To be developed by Hines, two 48-storey Wilkinson Eyre-designed office towers will rise above 45 Bay and 141 Bay. Each tower has a gross leasable area of 126,500 square metres and will be designed to meet LEED Platinum standards. Metrolinx has sold the site of the current terminal at 141 Bay to Ivanhoé Cambridge in exchange for a 99-year lease at 45 Bay, where the new terminal will be relocated. Besides GO buses, the new terminal will also eventually serve intercity coach services which currently call in at Dundas and Bay Streets.

The 'Skypark' above the rail corridor connects the two towers. Image courtesy of Ivanhoé Cambridge.

"Projects like 45-141 Bay Street are an excellent example of what can happen when partners work together to invest in our communities," said Ontario's Minister of Transportation Steven Del Duca. "Today's announcement of a new GO Bus Terminal at Union Station with commercial space above it aligns perfectly with our government's plan to create transit hubs integrated with sustainable employment developments."

Overview of the uses contained within the site. Image courtesy of Ivanhoé Cambridge.

In addition to the new bus terminal, the two towers will be connected via an elevated public park above the rail corridor which has already been dubbed 'Skypark'. The podiums of the towers will also contain retail and amenities including a fitness centre and food services. 

Interior of the new GO Bus Terminal space at 45 Bay. Image courtesy of Ivanhoé Cambridge.

“Our plan is to build a major, next-generation office tower complex designed to meet LEED® Platinum certification, with all the expected features of a AAA property," said Paul Gleeson, Executive Vice President of Global Development at Ivanhoé Cambridge. "Building on several years of experience in developing first-class office buildings in North America and Europe, we are in a position to leverage our capabilities to deliver a superior project that contributes positively to the Toronto urban fabric and skyline. 45-141 Bay St. will be an architectural landmark of downtown Toronto, while offering best-in-market premises for our tenants.”

Looking north at podium of 45 Bay Street, where the new terminal will be located. Image courtesy of Ivanhoé Cambridge.

Google Street View image of the existing site, looking north on Bay.

The first phase of the project will be the construction of 45 Bay, which includes the new GO Bus Terminal at its base. Construction is scheduled to start as soon as Spring 2015 with completion expected within the last few months of 2018. The second phase at 141 Bay will begin 2018/2019 and will also be completed about three years later. The complex will be connected to the PATH network upon completion and will become a hub for intercity bus services, VIA Rail, TTC and the new Union-Pearson Express service. 

Looking north at the proposed complex. Image courtesy of Ivanhoé Cambridge.
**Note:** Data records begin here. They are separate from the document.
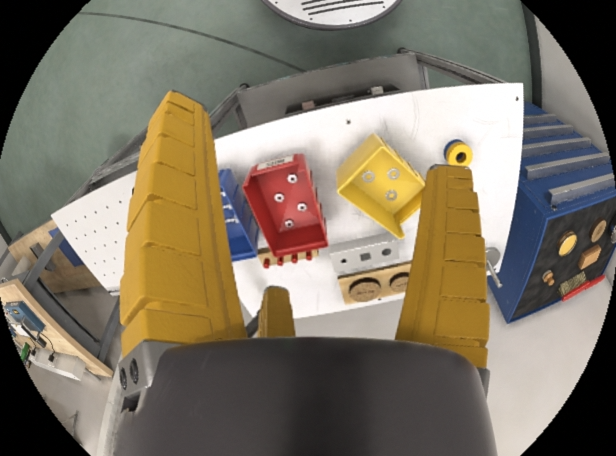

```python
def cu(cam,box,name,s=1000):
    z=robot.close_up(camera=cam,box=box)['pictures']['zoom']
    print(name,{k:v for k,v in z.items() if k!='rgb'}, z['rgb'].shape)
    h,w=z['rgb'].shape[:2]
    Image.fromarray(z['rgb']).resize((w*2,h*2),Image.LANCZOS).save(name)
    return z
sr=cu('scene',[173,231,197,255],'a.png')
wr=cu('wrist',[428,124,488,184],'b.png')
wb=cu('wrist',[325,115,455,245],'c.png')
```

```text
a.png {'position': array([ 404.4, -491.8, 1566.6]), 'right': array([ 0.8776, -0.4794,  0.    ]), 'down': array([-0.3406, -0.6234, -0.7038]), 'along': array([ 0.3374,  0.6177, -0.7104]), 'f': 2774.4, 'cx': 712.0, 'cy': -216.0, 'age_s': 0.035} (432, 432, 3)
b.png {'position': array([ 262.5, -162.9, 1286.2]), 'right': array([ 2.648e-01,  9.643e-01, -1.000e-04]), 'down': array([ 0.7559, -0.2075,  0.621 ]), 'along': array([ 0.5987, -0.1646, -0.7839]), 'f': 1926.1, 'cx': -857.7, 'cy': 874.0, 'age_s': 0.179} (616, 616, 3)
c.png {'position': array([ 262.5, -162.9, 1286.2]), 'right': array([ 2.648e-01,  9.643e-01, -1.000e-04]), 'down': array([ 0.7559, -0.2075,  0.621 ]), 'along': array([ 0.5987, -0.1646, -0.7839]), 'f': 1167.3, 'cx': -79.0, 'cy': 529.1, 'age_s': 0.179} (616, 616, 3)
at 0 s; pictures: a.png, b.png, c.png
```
New renderings of the development have been released and there are some noticeable differences from the early images that were leaked by UrbanToronto. The height of the tower at 141 Bay has been reduced and now matches the height of 45 Bay. Plans for a third tower above the Dominion Public Building have been axed, which should please those who had concerns about the architectural integrity of the historic structure.
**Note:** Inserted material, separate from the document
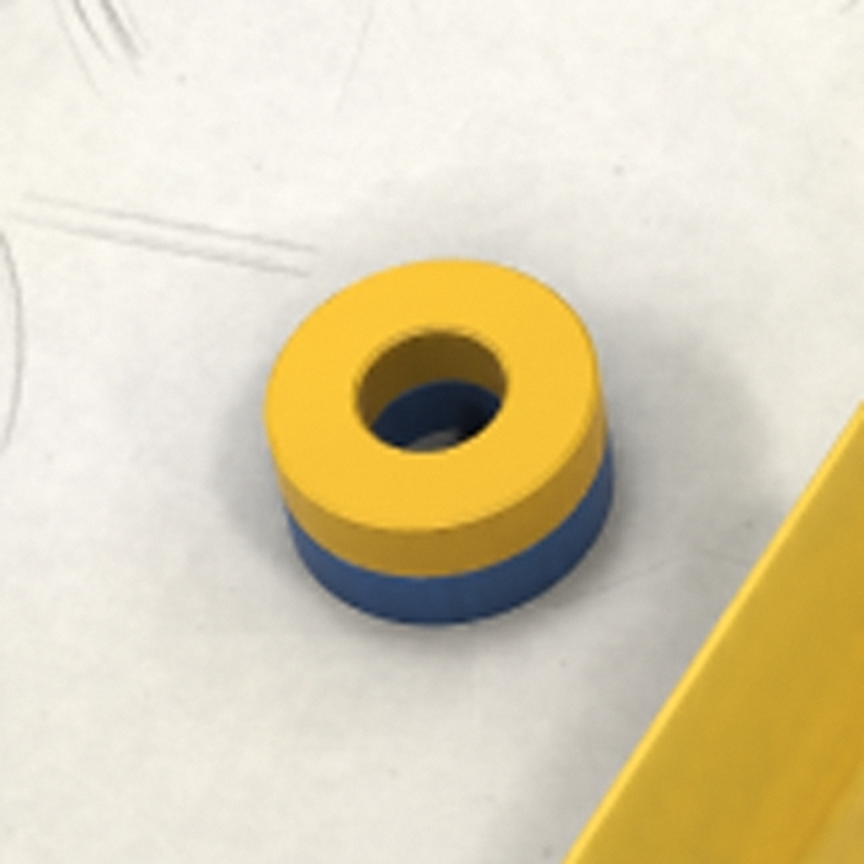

Previous plans for the site included a taller north tower. Image courtesy of Ivanhoé Cambridge.

One of the most visible changes is the significant scaling back of the space above the rail corridor which now features the park alone rather than a continuation of the integrated office and retail space featured in both towers. That said, the unique design of the towers themselves, including the cross bracing, remain. 

Context shot of the development as viewed from the east. Image courtesy of Ivanhoé Cambridge.

The complex will become a reality soon enough, but until then, Ivanhoé Cambridge has compiled a video depicting a general overview of the site:

Exciting times are ahead for this underutilized plot of land that has managed to escape development until now. This is a project to watch as the boundary between Downtown and the waterfront becomes even less firm.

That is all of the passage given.